Memang teknologi digital membuat aktivitas kita jauh lebih efisien, serba cepat dan “dekat”, seolah-olah semua yang kita butuhkan dan inginkan ada dalam jangkauan mata kita. Namun, kecepatan dan efisiensi yang disodorkan teknologi digital bisa membuai dan menenggelamkan kita sendiri dalam kebingungan dan ketidakpastian, jika kita tidak sadar akan tujuan hidup kita.
Apakah efisiensi teknologi digital menghanyutkan dan mematahkan efektivitas hidup kita? Atau sebaliknya, apakah efisiensi teknologi digital justru meningkatkan efektivitas kita dalam upaya mencapai tujuan hidup kita? Atas pertanyaan ini, kita perlu melakukan refleksi terhadap diri kita sendiri, bagaikan berdiri di depan cermin, melihat dan melakukan evaluasi terhadap apa yang kita lakukan dan jalani selama setahun ini.
Masih efektifkah hidup kita?
Tentu setiap individu manusia punya tujuan atau cita-cita hidup, apa pun itu. Disitu kita pertama-tama perlu mengenal dan memahami diri kita sendiri, mengenal dan meninjau kekuatan (strength) dan kelemahan (weakness) kita, dan juga menilai keterampilan dan kepribadian seperti apa yang dibutuhkan posisi yang kita cita-citakan. Tentu saja jalan menuju cita-cita sangat tergantung kesempatan/peluang yang tersedia (opportunities) dan hal-hal yang mengancam sepanjang jalan itu (threat).

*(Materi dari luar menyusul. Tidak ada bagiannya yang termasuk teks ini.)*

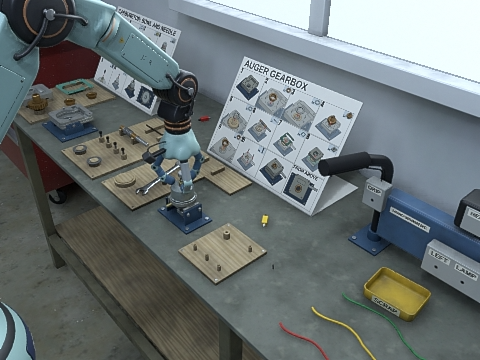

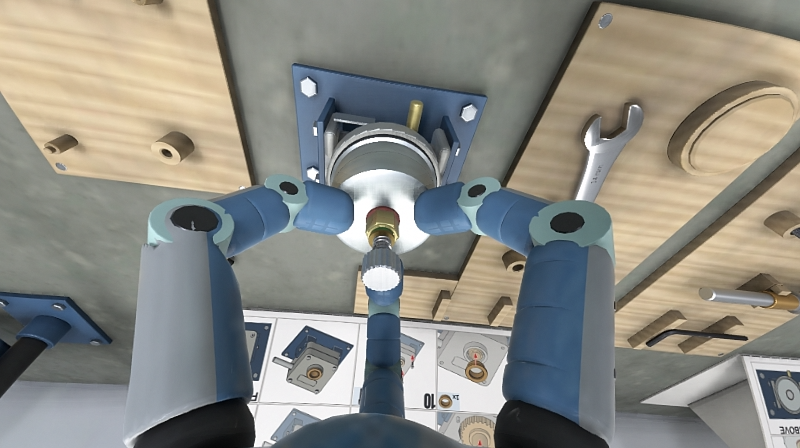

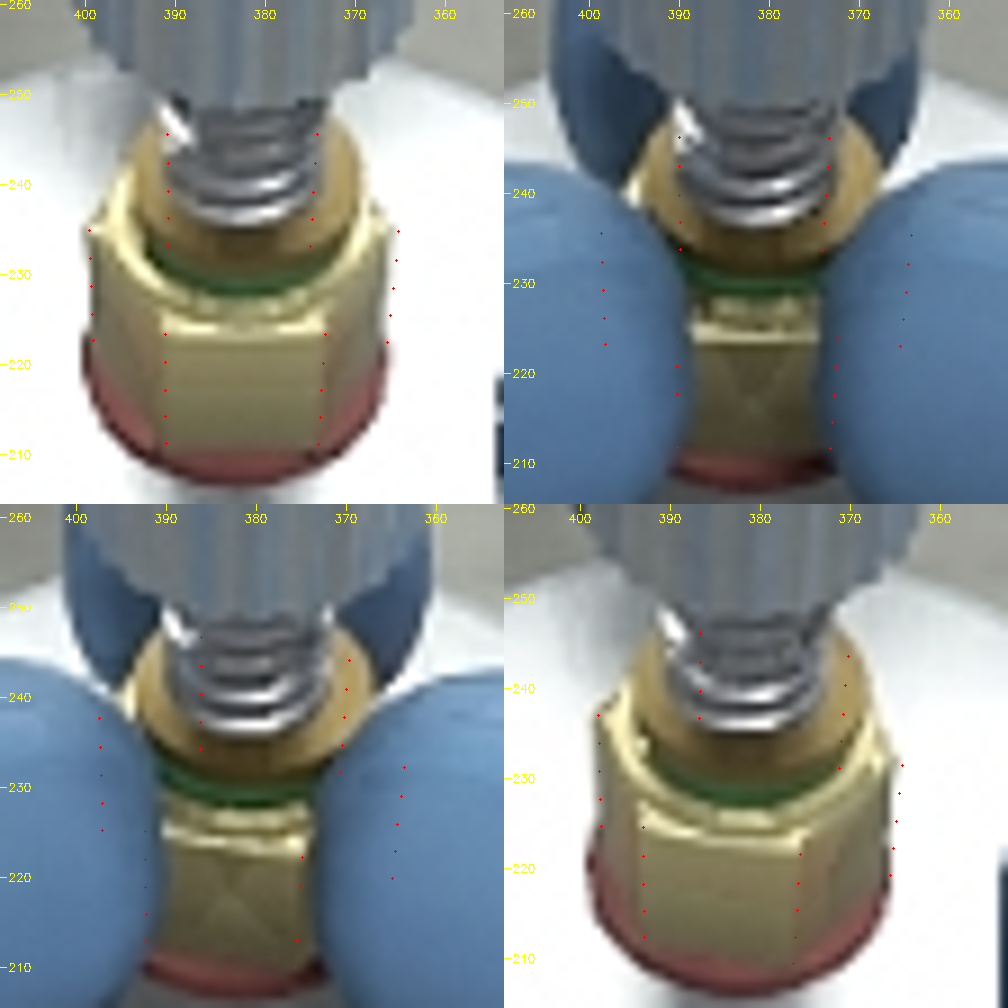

Oleh karena itu, evaluasi strategis manajerial perlu kita lakukan untuk menilai efektivitas jalur karir yang direncanakan, peningkatan keterampilan dan pengembangan kepribadian yang telah dijalani, pencarian kesempatan untuk maju, pengendalian kemajuan maupun kemunduran yang selama ini kita alami, serta kuatnya komitmen kita terhadap cita-cita tersebut. Koreksi dan rencana tindakan koreksi perlu dipertimbangkan sebagai hasil evaluasi strategis.
Sering kali kita gagal mendapatkan peluang atau mengalami hambatan gegara kita tidak begitu efektif mengembangkan jejaring hubungan saling percaya dengan pihak-pihak yang potensial mendukung jalur karir kita. Jejaring hubungan saling percaya bukanlah hubungan yang sifatnya melulu transaksional, melainkan hubungan yang sifatnya lebih dalam atau hubungan yang bermakna. Transparansi antar pihak menjadi inti dari hubungan seperti itu.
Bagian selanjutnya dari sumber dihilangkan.